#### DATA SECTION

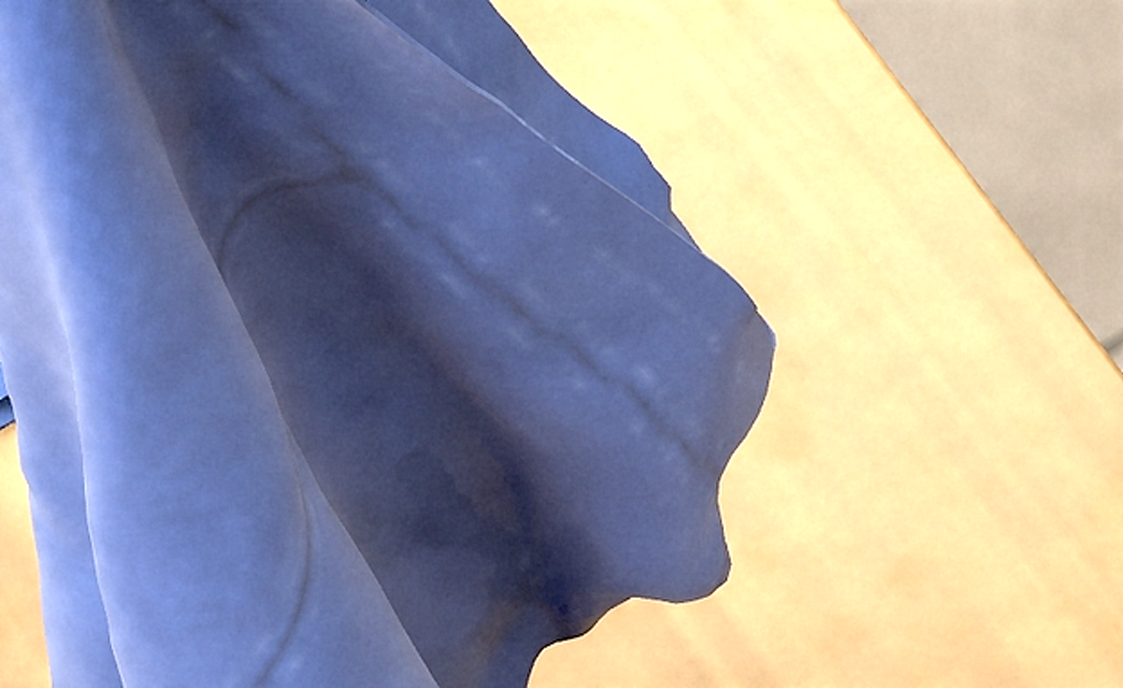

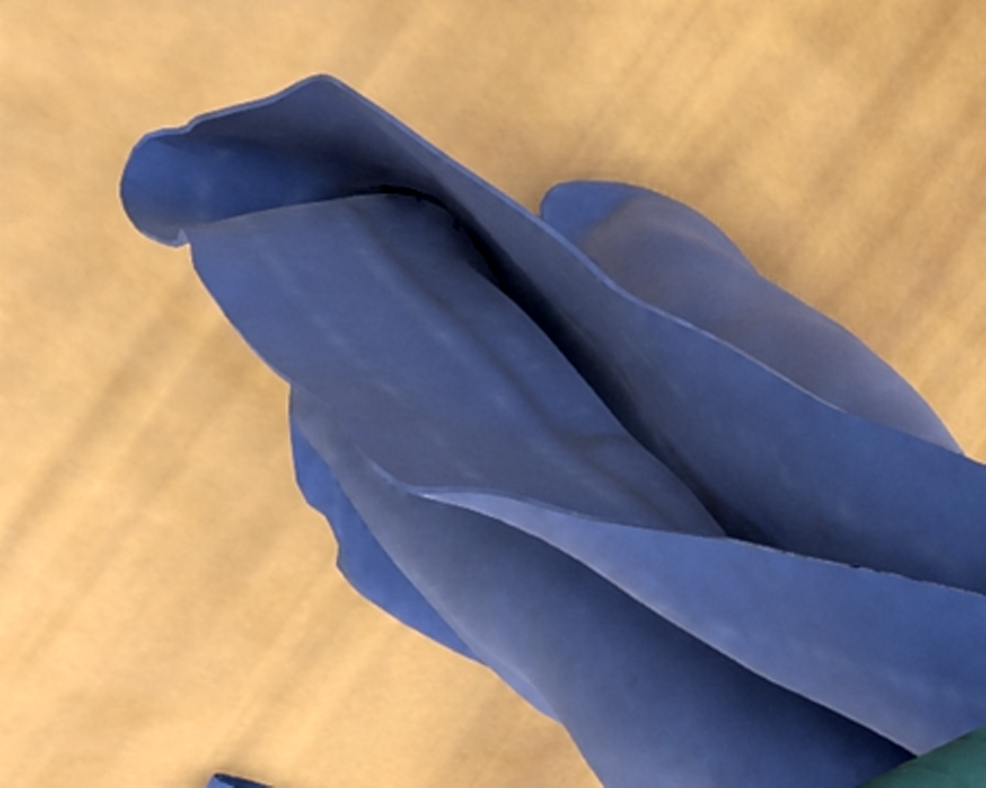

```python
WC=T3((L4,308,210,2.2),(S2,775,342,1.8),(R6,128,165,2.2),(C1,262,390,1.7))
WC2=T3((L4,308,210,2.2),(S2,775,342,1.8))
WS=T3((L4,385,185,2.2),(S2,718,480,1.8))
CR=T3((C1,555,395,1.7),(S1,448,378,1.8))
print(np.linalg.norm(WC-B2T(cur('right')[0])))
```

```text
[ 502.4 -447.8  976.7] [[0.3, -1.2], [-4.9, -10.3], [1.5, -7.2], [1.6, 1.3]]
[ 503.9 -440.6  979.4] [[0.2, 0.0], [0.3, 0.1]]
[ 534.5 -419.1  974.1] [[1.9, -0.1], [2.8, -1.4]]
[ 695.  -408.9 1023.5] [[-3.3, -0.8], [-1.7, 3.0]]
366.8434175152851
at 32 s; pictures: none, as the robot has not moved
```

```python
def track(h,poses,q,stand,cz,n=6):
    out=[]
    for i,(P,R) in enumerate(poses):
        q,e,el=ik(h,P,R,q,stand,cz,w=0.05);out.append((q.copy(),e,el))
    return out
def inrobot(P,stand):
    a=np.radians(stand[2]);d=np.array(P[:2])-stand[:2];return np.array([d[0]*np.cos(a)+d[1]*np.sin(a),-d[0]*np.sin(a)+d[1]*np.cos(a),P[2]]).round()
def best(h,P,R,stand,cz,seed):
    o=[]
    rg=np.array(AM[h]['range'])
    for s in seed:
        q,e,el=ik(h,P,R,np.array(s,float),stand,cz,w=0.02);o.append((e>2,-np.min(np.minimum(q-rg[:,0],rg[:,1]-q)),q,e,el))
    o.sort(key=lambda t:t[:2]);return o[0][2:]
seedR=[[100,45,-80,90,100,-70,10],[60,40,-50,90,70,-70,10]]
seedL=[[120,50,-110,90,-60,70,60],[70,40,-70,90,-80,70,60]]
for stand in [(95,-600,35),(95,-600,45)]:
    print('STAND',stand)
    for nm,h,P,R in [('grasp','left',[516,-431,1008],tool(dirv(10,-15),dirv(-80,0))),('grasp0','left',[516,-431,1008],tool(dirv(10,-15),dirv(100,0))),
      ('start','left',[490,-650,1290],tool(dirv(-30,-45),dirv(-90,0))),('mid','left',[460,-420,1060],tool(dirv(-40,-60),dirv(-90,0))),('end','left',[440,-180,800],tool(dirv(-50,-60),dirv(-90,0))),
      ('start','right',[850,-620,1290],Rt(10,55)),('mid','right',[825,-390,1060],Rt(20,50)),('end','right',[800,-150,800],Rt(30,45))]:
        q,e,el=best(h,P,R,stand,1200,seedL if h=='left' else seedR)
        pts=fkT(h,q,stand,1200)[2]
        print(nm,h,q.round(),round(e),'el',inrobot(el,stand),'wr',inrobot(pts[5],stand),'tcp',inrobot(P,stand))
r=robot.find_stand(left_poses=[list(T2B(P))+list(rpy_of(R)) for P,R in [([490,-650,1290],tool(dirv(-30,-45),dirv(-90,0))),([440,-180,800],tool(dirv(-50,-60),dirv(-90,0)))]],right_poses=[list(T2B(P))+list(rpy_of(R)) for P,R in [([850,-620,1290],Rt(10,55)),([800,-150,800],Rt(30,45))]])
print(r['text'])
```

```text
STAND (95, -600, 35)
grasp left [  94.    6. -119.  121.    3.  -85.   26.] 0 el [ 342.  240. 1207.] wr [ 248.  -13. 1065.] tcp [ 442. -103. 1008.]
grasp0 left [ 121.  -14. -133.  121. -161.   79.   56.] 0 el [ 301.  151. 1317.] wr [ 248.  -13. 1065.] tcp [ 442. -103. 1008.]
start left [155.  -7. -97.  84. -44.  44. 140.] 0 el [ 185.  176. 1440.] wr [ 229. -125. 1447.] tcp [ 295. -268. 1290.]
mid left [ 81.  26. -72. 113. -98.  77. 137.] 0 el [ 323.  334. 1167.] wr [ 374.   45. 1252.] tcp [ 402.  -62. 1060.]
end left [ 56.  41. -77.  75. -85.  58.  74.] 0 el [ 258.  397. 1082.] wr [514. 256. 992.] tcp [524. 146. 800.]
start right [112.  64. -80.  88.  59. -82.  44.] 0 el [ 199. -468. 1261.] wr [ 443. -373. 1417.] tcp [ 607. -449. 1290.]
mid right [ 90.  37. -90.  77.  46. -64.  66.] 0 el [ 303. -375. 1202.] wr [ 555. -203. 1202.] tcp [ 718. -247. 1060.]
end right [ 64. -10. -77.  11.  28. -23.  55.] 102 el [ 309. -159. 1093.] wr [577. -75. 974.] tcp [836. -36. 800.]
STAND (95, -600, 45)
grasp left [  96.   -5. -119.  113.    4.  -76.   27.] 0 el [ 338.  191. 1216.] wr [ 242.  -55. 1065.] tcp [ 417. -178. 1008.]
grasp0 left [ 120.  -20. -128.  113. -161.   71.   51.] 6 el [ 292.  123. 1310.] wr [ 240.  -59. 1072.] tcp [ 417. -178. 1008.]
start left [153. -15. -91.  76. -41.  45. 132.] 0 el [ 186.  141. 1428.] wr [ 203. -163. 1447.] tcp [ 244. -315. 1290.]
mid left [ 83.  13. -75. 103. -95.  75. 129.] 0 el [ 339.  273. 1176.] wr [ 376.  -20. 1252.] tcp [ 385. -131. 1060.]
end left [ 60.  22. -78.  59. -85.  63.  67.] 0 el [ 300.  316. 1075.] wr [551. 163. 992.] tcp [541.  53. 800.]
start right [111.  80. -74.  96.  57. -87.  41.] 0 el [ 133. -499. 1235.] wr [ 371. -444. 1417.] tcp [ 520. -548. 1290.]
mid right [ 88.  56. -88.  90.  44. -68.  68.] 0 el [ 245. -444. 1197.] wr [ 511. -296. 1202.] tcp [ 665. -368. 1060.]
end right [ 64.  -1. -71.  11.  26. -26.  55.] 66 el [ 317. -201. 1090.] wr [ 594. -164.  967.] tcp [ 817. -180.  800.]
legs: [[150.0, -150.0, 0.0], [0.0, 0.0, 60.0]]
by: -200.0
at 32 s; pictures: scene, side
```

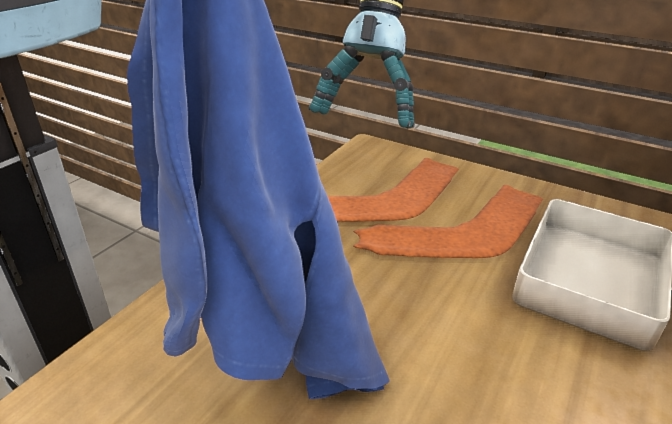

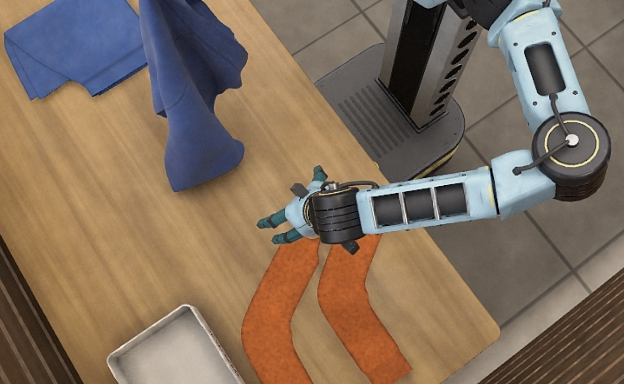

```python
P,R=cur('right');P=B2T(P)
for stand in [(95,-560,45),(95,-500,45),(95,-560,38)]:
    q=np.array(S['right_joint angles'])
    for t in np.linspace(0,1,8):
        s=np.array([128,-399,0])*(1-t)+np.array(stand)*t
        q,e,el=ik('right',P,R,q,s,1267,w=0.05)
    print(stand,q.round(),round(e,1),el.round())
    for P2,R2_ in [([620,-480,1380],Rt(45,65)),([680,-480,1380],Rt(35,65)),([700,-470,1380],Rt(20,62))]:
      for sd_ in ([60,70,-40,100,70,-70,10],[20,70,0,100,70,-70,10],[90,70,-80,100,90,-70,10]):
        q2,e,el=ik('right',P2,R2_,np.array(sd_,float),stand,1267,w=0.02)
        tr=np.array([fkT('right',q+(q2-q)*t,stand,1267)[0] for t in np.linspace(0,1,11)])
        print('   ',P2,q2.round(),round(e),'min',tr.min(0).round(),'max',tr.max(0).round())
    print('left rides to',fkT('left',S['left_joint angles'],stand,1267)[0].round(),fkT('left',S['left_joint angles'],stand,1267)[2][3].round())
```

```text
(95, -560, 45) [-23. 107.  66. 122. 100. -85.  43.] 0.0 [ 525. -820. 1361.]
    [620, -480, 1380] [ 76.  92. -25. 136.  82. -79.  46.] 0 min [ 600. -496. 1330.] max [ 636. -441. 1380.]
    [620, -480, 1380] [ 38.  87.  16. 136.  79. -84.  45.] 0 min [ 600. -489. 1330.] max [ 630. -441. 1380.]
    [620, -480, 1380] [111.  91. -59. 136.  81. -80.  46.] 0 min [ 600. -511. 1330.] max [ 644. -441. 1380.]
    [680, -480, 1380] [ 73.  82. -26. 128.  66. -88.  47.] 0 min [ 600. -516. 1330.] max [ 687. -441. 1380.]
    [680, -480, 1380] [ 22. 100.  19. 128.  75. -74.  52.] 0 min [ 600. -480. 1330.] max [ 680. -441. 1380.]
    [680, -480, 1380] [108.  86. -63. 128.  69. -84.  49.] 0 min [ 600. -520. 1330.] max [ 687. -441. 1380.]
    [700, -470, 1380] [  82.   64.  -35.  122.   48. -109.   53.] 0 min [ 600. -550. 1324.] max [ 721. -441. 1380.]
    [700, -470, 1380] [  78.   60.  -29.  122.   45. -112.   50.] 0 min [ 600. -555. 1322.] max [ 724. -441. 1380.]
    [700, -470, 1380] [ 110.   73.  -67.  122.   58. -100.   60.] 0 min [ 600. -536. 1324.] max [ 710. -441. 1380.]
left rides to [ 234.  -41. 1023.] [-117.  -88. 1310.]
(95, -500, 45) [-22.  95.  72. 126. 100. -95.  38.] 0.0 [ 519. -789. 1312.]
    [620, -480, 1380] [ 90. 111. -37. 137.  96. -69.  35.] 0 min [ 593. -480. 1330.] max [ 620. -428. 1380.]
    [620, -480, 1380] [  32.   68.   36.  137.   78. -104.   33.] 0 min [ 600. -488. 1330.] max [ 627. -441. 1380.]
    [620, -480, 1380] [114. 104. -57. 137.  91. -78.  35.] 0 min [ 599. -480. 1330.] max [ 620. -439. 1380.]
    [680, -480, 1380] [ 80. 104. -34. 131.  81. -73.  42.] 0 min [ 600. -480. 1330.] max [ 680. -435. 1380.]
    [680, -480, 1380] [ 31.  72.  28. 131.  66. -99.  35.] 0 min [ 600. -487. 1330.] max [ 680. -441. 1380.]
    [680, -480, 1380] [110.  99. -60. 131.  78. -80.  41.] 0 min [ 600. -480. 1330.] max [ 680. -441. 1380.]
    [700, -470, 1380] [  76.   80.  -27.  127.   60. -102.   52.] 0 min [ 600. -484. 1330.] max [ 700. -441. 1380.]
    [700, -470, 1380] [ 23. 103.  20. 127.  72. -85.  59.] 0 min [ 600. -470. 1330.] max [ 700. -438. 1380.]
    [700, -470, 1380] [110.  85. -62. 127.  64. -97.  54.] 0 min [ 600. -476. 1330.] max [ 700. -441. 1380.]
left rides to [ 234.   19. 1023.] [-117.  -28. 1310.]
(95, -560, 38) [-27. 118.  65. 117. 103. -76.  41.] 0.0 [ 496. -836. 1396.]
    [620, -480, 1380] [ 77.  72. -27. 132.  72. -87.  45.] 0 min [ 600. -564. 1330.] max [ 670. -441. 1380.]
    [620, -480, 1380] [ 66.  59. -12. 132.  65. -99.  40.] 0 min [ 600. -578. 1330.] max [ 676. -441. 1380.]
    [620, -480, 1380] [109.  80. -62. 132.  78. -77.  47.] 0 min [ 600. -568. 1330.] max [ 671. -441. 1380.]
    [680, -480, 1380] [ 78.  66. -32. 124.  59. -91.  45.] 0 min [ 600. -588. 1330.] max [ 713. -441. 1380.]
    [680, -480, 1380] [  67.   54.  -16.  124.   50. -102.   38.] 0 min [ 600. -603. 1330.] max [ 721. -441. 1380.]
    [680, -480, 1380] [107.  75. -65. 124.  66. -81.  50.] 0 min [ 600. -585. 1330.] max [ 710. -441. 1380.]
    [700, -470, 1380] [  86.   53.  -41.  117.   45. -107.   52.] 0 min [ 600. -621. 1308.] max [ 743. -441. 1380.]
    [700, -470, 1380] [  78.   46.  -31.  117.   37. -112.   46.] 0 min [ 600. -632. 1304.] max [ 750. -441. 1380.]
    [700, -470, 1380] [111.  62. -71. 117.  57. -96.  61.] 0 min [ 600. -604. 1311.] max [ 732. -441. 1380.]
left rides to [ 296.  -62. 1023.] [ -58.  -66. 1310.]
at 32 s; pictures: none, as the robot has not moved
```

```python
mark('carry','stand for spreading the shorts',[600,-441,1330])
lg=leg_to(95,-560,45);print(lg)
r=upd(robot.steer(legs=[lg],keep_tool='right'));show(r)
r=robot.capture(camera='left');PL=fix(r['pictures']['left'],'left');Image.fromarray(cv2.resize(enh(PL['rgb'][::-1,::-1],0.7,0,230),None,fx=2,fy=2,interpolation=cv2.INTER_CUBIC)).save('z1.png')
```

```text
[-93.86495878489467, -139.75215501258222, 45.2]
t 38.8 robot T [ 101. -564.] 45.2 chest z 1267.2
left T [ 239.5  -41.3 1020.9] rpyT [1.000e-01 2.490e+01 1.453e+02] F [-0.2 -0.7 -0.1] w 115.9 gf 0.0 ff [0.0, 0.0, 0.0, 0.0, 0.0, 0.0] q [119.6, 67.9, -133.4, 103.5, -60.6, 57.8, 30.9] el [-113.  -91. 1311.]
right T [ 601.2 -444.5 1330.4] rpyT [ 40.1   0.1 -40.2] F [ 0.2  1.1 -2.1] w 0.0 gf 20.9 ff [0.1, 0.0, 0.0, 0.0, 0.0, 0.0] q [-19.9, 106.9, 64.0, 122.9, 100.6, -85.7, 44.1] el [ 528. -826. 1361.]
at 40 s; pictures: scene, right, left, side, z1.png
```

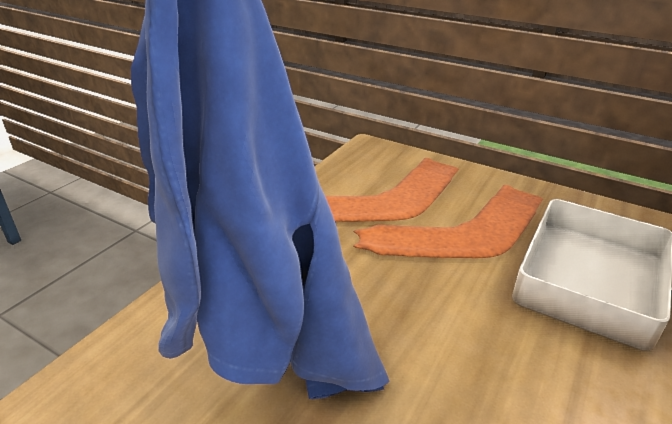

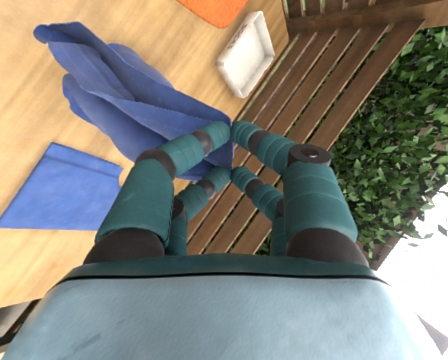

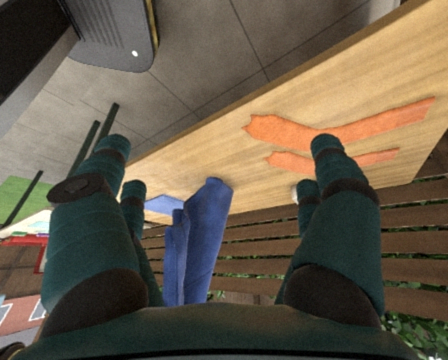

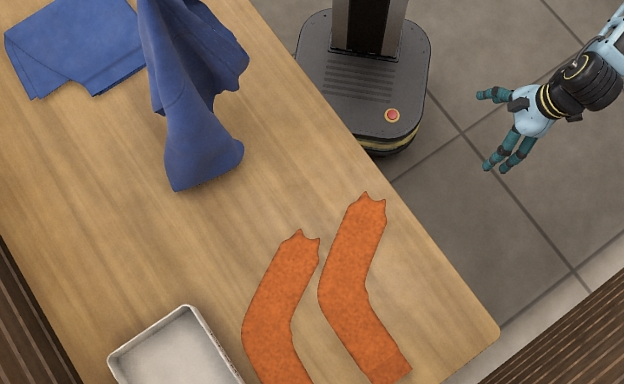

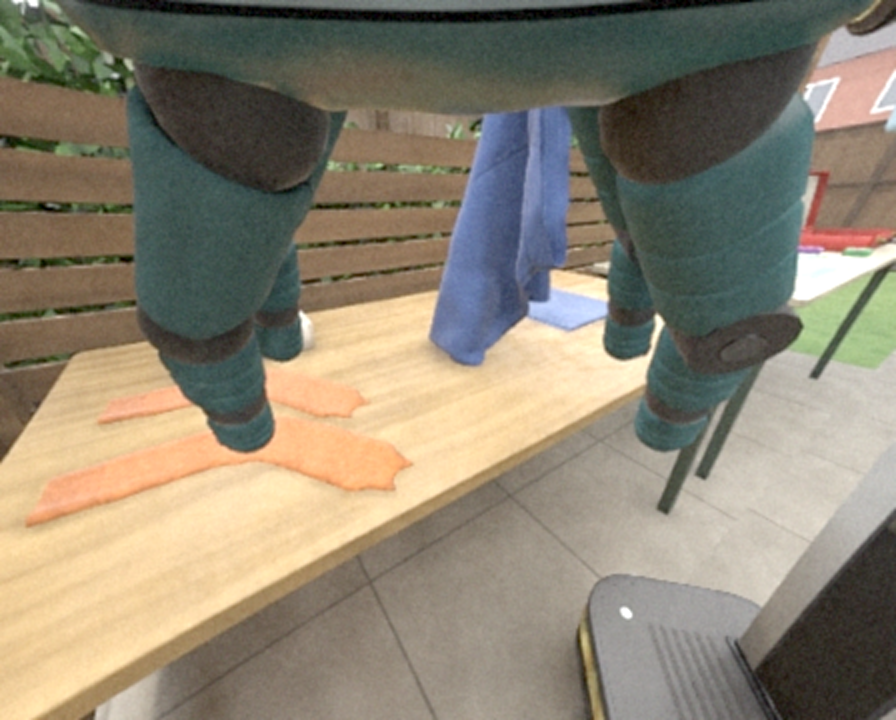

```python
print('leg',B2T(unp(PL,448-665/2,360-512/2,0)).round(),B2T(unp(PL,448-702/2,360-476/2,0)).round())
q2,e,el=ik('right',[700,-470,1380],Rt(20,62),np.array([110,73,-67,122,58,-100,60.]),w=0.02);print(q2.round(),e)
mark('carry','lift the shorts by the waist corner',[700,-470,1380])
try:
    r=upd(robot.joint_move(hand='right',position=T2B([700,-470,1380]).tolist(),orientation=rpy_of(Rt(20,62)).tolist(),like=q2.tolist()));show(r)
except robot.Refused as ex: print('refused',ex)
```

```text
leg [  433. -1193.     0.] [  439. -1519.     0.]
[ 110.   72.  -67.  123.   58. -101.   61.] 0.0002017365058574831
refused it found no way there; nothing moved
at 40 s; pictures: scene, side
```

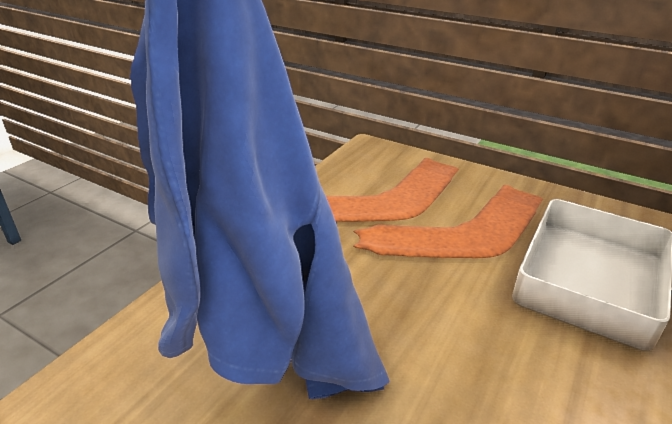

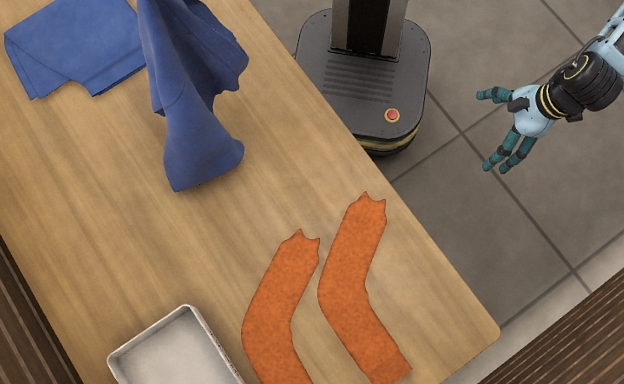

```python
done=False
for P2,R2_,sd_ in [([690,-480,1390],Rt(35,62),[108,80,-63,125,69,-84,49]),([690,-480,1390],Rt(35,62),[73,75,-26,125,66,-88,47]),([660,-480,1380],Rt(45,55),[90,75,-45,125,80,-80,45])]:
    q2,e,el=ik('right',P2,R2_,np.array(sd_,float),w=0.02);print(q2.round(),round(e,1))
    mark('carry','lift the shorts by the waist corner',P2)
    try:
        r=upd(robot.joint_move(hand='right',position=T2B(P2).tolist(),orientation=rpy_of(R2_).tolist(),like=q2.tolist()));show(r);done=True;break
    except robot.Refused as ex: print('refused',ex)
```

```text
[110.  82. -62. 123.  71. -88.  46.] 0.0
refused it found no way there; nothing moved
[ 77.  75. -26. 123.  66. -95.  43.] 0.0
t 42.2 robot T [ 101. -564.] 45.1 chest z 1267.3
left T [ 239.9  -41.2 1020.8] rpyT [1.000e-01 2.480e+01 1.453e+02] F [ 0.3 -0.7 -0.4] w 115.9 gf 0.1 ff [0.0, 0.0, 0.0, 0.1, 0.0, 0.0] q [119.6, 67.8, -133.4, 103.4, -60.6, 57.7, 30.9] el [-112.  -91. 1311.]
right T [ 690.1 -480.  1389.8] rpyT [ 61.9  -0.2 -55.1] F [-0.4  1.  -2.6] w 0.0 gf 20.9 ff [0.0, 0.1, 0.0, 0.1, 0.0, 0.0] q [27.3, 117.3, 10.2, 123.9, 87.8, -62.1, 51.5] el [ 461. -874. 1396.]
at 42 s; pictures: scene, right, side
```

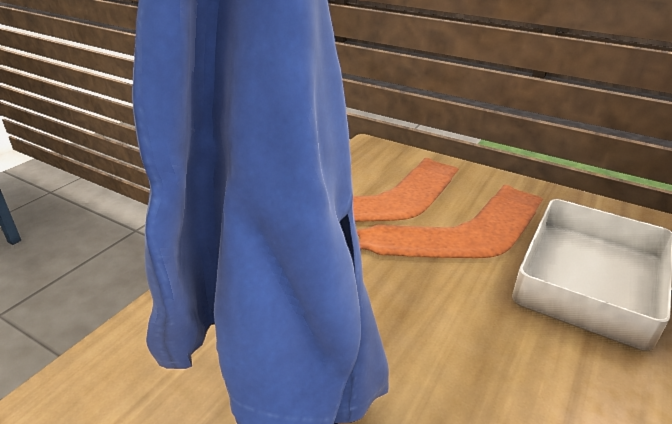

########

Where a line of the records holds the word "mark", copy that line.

mark('carry','stand for spreading the shorts',[600,-441,1330])
mark('carry','lift the shorts by the waist corner',[700,-470,1380])
    mark('carry','lift the shorts by the waist corner',P2)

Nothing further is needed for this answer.